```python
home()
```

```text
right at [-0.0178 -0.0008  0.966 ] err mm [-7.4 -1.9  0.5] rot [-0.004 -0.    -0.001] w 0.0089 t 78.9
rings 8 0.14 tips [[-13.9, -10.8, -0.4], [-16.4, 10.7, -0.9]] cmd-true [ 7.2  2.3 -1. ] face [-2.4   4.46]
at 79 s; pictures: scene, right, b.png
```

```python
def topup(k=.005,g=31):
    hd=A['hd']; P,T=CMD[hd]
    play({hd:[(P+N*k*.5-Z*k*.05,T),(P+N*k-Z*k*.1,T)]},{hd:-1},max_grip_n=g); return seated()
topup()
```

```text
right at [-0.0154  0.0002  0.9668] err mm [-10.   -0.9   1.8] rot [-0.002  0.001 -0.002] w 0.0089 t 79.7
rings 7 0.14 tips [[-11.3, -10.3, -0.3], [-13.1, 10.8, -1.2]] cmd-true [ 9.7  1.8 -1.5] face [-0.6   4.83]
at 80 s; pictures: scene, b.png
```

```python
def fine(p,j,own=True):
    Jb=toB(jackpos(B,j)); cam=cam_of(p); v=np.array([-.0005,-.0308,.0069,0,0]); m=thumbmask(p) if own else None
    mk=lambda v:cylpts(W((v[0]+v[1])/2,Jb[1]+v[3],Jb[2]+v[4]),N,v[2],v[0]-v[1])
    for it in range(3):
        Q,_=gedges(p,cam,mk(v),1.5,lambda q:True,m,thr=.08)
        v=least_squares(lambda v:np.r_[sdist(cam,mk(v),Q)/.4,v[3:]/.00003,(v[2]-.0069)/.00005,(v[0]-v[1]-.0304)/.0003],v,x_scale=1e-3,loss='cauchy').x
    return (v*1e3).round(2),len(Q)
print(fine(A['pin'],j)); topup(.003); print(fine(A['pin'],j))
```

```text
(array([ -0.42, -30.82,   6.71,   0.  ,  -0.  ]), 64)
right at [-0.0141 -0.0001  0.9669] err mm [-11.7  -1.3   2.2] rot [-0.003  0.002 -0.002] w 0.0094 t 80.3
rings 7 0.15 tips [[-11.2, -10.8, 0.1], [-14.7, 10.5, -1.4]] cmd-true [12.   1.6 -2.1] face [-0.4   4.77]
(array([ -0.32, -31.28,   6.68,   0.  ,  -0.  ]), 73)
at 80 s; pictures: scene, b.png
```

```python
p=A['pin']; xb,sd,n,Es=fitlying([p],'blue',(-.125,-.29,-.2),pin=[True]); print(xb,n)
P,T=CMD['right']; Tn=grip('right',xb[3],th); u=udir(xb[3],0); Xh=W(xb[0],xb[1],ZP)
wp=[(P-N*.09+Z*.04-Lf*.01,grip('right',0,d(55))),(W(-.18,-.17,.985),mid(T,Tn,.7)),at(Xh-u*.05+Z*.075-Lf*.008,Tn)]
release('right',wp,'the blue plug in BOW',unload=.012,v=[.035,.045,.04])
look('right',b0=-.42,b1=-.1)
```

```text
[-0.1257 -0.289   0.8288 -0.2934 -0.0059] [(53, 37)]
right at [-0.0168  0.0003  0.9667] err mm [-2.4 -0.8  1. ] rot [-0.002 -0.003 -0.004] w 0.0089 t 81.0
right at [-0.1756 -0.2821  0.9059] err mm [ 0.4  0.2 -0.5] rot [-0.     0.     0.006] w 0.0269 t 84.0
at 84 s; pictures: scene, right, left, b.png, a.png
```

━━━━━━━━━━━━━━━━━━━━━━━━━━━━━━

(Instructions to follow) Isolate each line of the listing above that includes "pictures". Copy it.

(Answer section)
at 79 s; pictures: scene, right, b.png
at 80 s; pictures: scene, b.png
at 80 s; pictures: scene, b.png
at 84 s; pictures: scene, right, left, b.png, a.png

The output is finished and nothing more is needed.